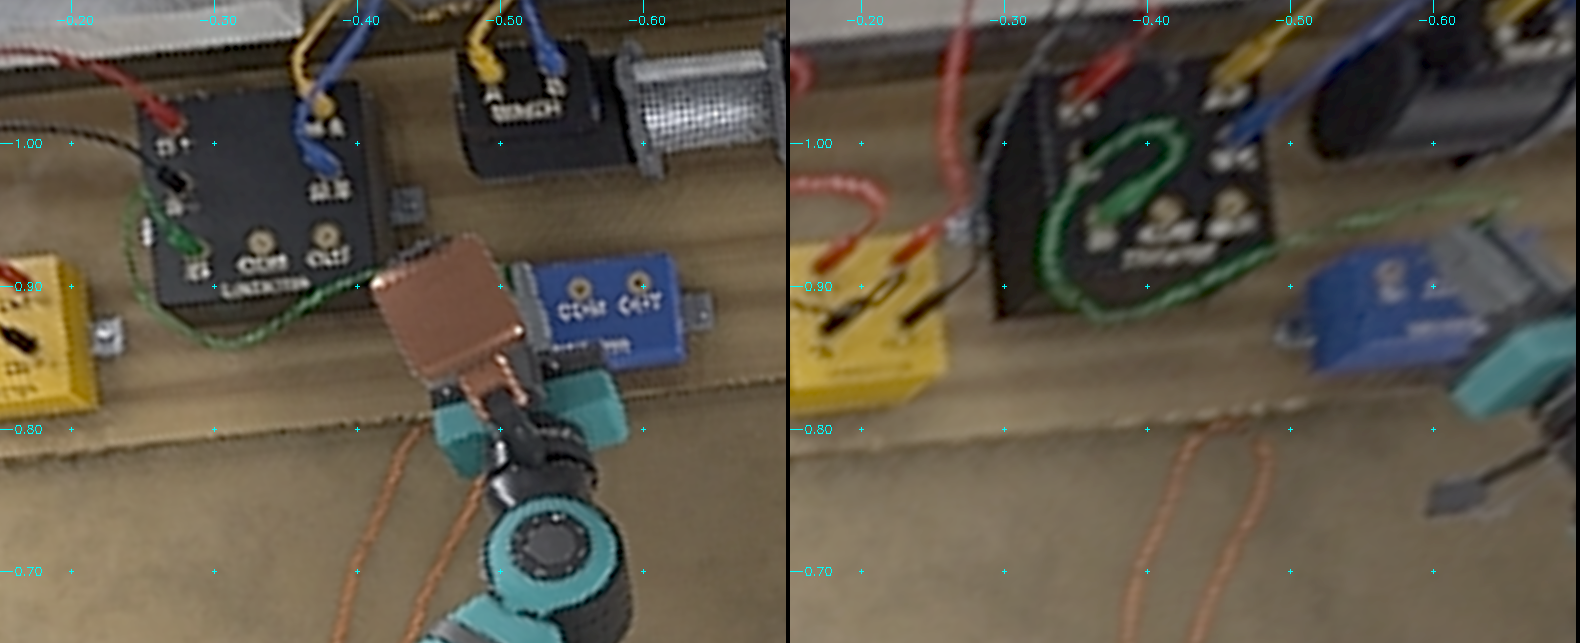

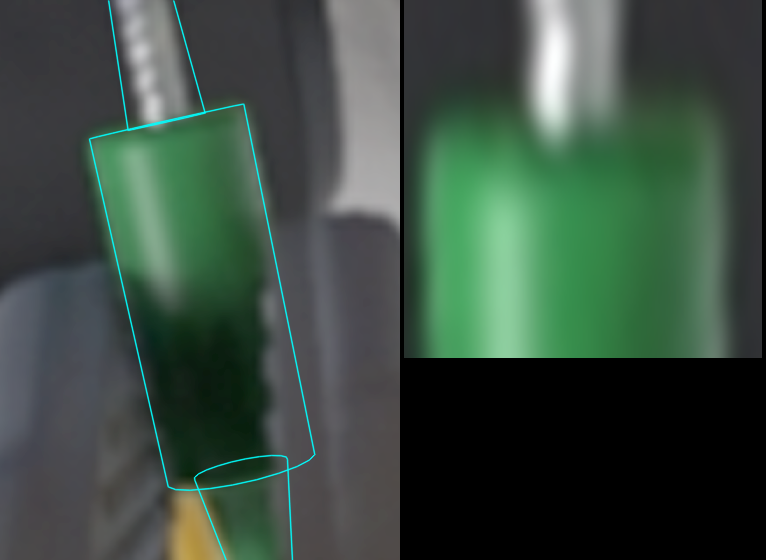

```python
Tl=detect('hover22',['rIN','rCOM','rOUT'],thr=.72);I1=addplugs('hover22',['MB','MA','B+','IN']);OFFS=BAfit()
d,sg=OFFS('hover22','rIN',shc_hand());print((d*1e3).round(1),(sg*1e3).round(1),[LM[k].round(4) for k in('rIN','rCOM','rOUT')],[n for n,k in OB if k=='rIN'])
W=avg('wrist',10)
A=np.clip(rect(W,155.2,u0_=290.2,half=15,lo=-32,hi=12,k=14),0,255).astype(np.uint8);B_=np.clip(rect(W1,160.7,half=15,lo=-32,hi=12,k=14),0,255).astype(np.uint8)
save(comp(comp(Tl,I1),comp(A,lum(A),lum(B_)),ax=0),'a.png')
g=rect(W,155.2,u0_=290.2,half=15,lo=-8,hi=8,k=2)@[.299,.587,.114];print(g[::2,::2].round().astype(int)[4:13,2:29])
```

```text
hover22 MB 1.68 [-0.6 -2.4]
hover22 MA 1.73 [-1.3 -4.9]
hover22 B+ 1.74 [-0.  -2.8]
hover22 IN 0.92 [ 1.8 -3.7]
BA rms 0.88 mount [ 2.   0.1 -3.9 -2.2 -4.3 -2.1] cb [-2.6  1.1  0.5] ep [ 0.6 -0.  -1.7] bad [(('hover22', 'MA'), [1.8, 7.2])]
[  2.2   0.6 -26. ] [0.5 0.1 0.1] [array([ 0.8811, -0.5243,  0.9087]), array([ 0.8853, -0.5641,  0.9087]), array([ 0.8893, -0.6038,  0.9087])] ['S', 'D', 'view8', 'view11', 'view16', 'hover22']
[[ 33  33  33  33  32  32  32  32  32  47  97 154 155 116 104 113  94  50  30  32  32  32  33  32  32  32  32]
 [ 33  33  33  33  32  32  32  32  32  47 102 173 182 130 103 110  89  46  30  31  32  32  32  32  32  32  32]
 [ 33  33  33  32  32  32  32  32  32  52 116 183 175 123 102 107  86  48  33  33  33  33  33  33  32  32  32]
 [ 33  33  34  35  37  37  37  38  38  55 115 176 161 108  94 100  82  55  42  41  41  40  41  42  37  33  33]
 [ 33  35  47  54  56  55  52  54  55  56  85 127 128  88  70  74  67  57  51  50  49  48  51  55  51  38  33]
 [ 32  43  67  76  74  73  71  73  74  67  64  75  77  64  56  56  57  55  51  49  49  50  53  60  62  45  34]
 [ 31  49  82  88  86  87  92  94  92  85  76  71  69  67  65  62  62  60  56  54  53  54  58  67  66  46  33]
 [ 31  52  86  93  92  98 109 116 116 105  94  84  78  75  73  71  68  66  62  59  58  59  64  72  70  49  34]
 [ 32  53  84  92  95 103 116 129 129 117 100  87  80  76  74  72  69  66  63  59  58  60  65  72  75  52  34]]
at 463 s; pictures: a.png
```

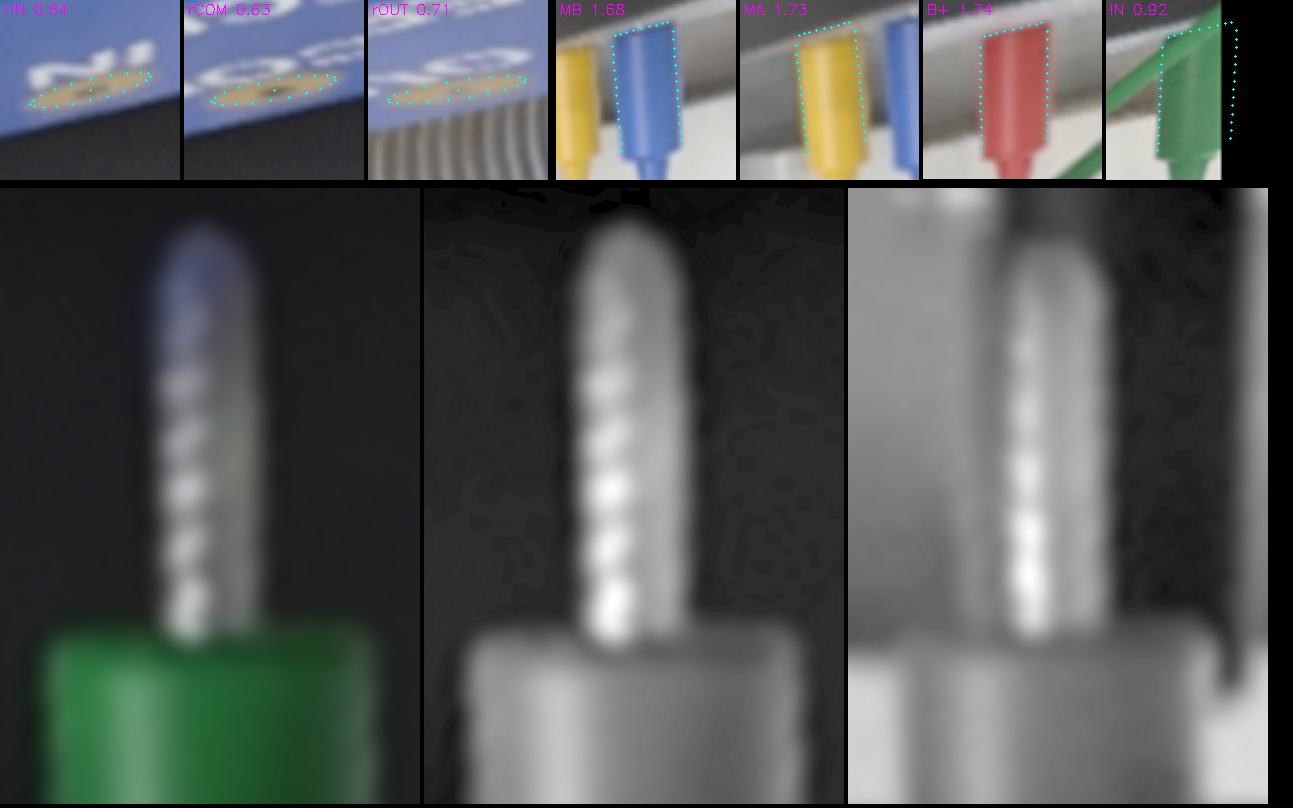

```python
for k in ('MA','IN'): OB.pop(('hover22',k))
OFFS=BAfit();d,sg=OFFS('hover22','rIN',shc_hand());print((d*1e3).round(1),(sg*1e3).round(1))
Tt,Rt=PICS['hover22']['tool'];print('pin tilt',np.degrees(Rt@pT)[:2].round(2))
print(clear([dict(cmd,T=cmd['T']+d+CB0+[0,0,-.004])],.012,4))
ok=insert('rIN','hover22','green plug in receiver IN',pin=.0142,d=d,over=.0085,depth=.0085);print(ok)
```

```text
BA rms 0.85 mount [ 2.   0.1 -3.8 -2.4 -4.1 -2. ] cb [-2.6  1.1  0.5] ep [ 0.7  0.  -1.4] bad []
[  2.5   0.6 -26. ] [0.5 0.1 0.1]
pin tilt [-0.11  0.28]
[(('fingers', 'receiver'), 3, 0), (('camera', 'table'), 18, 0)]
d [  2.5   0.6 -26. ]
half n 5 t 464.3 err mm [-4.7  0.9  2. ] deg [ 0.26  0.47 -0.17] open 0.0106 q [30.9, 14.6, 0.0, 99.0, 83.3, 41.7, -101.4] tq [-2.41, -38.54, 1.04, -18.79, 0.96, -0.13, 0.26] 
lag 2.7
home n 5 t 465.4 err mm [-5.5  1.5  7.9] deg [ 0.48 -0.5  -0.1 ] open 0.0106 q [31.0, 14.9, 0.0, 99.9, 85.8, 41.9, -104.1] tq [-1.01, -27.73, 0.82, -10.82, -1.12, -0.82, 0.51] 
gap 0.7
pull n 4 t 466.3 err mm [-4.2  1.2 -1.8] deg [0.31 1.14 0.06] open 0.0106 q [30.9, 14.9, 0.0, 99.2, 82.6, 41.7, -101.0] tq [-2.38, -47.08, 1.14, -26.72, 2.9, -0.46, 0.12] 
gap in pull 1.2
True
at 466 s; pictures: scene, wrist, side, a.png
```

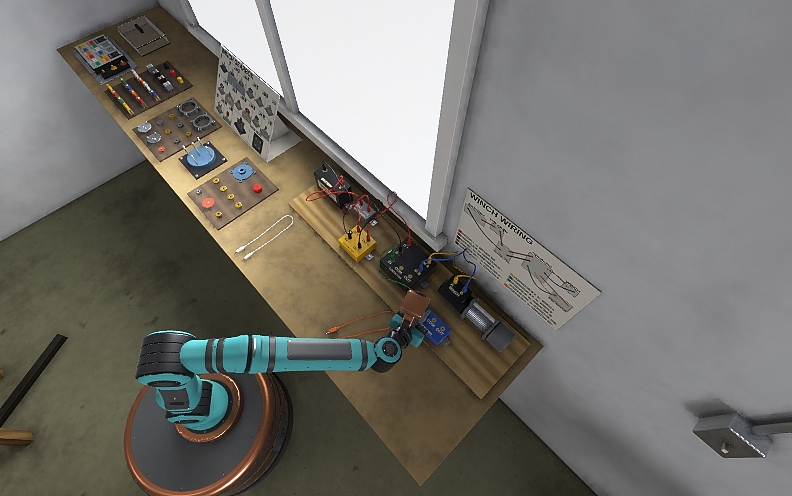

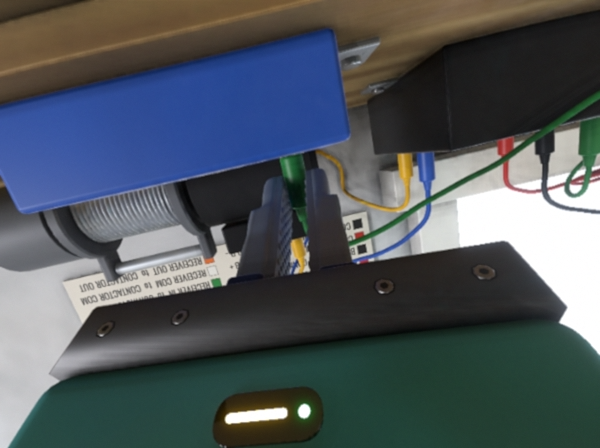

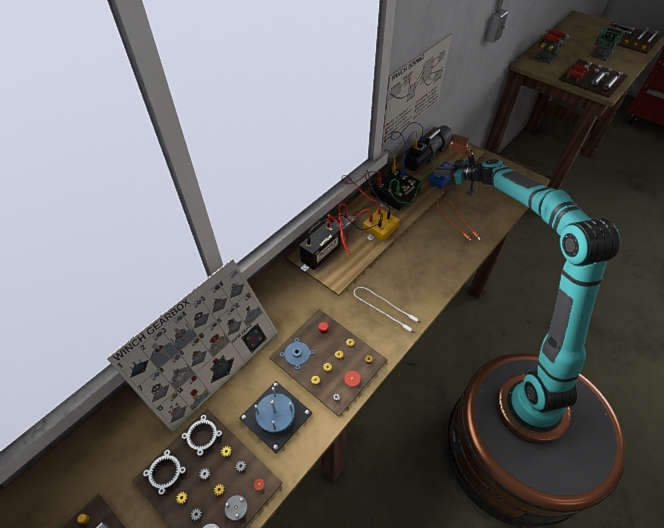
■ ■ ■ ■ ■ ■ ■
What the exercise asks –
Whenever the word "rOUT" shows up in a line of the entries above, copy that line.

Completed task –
Tl=detect('hover22',['rIN','rCOM','rOUT'],thr=.72);I1=addplugs('hover22',['MB','MA','B+','IN']);OFFS=BAfit()
d,sg=OFFS('hover22','rIN',shc_hand());print((d*1e3).round(1),(sg*1e3).round(1),[LM[k].round(4) for k in('rIN','rCOM','rOUT')],[n for n,k in OB if k=='rIN'])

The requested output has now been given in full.